Tomorrow Ready ResourcesCredibility and Verification → Provenance in a Synthetic Media Era
[P+S] Primary & Secondary Credibility and Verification

Provenance in a Synthetic Media Era

Synthetic media is now convincing enough that looking professional is no longer a meaningful indicator of truth. The classroom response is not fear. It is raising the proof standard.

For any poster, slideshow, or video, require a one-page Media Evidence Map. Keep it lightweight and scale by year level.

  • Three claims the media product makes, written as sentences
  • Source for each claim from class materials or approved readings
  • One limit: what the media might oversimplify, omit, or distort
  • One verification move: one check you did, or one check you would do next

Grade the evidence map and the comparison note, not the cinematic quality.

The four-component structure stays the same across all year levels. What changes is the complexity of the claims, the sophistication of the sources, and the depth of the limit statement.

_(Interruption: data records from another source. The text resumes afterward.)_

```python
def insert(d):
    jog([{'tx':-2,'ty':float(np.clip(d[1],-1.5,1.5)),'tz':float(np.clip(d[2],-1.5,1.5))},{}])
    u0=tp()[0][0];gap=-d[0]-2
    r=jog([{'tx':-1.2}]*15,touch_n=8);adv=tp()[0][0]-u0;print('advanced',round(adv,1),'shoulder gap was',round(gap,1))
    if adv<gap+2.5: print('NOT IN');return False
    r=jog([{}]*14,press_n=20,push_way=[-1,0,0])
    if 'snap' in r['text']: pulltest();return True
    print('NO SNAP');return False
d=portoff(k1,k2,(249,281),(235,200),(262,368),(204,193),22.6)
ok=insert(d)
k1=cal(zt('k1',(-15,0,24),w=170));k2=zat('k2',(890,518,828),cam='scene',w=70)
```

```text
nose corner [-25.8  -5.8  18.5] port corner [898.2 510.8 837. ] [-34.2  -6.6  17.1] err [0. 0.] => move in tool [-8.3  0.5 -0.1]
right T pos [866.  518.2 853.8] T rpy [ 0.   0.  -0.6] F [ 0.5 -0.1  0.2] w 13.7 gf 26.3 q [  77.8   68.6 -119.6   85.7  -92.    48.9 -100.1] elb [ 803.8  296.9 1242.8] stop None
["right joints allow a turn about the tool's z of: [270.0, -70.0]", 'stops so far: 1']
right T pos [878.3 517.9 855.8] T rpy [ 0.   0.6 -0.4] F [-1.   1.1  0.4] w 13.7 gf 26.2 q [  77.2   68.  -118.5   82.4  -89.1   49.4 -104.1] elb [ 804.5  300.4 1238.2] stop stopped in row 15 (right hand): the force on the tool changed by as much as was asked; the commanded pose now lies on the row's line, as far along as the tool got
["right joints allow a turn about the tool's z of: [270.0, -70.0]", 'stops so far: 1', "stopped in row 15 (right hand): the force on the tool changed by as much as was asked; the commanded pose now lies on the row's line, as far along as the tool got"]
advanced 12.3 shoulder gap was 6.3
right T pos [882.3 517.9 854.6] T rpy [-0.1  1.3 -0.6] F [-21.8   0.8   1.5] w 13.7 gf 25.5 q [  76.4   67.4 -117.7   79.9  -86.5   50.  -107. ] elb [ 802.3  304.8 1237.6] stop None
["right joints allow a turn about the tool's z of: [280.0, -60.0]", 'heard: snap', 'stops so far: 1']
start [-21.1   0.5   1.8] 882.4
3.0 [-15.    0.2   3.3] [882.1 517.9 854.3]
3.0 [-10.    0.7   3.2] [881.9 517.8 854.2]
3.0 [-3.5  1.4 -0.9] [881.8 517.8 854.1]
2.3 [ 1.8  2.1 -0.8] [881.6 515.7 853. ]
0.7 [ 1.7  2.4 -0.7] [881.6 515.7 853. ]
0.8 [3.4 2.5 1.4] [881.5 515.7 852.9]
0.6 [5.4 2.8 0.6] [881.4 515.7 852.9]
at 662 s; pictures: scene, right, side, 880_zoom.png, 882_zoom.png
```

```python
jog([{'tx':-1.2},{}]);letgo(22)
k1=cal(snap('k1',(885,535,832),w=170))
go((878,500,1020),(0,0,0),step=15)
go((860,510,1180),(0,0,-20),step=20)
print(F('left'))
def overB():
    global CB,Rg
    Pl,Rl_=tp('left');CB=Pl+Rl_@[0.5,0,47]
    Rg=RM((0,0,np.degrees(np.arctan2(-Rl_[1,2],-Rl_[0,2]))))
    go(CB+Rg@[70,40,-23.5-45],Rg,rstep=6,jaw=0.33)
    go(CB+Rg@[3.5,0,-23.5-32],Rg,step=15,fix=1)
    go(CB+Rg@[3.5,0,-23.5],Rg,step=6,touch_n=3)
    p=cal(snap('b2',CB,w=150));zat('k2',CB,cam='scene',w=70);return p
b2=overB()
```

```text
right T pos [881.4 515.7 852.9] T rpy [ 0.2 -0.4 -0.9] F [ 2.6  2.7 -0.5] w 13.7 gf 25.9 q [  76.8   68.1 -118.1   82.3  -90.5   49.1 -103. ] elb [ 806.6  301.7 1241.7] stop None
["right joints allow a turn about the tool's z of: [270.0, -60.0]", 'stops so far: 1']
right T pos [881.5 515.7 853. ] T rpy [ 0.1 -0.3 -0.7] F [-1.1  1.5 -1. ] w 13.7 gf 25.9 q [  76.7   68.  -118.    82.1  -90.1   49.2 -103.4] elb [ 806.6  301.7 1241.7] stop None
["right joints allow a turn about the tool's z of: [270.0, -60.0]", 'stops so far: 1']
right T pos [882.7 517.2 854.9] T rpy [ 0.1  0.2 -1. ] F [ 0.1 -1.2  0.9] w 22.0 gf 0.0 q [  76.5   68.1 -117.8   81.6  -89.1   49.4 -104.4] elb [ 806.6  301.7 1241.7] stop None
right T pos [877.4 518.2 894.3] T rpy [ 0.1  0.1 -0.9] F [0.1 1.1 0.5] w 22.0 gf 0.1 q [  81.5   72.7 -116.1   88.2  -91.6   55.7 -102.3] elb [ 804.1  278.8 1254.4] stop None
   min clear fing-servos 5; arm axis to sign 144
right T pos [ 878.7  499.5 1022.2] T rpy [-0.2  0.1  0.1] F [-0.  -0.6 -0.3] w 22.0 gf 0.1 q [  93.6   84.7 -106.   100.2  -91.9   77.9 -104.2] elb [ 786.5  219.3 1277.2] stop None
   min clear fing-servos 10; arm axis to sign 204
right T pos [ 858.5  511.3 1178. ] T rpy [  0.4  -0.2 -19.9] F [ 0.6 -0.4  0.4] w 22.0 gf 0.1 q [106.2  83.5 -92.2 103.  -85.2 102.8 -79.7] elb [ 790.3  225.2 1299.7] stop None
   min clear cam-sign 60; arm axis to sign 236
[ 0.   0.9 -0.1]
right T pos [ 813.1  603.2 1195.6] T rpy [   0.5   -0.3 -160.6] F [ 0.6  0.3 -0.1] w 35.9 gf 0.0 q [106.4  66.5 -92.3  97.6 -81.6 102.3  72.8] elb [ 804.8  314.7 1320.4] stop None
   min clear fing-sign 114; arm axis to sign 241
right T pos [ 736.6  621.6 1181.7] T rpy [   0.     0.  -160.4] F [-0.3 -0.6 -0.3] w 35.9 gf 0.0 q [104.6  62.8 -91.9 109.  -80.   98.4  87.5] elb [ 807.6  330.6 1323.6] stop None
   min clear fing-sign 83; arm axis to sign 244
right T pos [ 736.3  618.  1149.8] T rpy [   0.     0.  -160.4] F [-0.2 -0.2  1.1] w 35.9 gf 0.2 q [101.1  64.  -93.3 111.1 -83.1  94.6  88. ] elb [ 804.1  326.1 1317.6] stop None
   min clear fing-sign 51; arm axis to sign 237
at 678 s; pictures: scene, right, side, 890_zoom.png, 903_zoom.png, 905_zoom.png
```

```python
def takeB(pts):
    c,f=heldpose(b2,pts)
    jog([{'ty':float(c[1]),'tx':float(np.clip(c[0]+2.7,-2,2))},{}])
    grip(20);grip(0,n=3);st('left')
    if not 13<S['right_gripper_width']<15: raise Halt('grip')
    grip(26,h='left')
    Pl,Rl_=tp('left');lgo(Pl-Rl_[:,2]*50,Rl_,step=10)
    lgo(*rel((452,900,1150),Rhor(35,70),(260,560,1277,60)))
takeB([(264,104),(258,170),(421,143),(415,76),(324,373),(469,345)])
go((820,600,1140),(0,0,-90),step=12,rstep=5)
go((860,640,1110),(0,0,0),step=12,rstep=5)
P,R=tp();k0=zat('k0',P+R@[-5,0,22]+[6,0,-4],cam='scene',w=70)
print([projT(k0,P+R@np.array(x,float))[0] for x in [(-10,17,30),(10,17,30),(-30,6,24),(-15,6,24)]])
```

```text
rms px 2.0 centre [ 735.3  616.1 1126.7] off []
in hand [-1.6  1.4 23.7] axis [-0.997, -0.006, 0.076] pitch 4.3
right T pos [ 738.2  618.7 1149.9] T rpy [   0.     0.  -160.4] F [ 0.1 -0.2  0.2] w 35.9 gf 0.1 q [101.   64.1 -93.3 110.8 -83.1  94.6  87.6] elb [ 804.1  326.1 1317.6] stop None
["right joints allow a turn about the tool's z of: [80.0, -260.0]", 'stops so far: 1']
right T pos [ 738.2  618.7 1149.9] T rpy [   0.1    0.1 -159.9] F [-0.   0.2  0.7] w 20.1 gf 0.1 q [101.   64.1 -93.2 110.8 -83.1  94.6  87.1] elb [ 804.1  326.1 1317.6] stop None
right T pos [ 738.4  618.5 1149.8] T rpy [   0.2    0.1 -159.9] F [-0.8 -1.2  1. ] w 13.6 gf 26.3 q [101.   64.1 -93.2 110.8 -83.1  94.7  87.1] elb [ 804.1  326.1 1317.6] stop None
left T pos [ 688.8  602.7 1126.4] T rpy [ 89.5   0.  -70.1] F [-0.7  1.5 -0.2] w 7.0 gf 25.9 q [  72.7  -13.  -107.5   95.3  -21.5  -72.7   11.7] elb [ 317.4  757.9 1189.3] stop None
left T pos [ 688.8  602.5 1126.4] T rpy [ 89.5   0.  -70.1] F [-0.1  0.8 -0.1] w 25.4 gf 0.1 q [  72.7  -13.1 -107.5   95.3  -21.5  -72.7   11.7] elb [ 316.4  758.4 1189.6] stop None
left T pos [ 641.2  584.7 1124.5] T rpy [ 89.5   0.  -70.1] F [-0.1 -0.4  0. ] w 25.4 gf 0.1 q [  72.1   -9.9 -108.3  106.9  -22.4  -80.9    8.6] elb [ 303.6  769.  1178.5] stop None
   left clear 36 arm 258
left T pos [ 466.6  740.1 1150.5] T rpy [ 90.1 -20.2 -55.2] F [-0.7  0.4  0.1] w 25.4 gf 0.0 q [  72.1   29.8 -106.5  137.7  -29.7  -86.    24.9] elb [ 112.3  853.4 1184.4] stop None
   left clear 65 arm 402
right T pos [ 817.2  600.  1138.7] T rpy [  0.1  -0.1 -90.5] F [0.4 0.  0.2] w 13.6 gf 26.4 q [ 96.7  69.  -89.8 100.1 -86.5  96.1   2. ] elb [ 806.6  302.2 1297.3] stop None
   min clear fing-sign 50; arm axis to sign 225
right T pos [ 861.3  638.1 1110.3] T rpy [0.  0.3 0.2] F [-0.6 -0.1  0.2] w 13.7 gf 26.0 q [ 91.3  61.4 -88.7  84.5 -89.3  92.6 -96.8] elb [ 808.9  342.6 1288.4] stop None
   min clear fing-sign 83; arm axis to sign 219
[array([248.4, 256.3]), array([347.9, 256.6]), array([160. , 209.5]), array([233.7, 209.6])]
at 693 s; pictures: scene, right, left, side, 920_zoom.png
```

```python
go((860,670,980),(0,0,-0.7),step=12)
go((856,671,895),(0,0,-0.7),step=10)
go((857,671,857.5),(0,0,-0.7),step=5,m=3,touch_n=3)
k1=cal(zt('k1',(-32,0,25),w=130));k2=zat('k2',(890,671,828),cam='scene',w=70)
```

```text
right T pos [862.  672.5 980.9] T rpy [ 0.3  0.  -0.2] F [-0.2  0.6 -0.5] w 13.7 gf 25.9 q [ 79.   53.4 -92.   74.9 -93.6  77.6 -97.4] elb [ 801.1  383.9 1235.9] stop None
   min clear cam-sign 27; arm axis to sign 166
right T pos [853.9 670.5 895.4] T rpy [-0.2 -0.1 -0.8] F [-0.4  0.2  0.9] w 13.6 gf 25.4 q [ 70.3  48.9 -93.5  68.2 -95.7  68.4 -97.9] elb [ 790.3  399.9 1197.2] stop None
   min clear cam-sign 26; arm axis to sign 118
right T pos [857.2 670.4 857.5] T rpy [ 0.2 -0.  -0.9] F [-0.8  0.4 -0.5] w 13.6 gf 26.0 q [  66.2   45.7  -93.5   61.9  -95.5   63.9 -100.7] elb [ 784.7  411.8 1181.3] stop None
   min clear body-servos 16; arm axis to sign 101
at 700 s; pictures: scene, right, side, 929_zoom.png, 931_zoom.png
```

  • Years 1 to 4: sticky note labels on a poster, one claim per label
  • Years 5 to 8: one-page handwritten map, class-approved sources only
  • Years 9 to 11: typed map submitted with the media product, two source types required
  • Years 12 to 13: full evidence map including disciplinary limitations and alternative interpretations
Primary — Year 3

Students create a poster then add three sticky labels: my claim, my evidence, what I am not sure about. Even at this level you are teaching provenance habits: claims need evidence and uncertainty is normal.

Secondary — Year 13

Students submit a short video plus a one-page evidence map that names each claim, the source, and what the media might oversimplify. Protects subject intent and makes authenticity visible at senior level.

Does your assessment reward evidence and reasoning beside the media product, so polish cannot substitute for learning?

Provenance is a safety and fairness issue. Are students including culturally unsafe framings in their media? Are they inadvertently sharing personal or identifiable information in generated or edited content?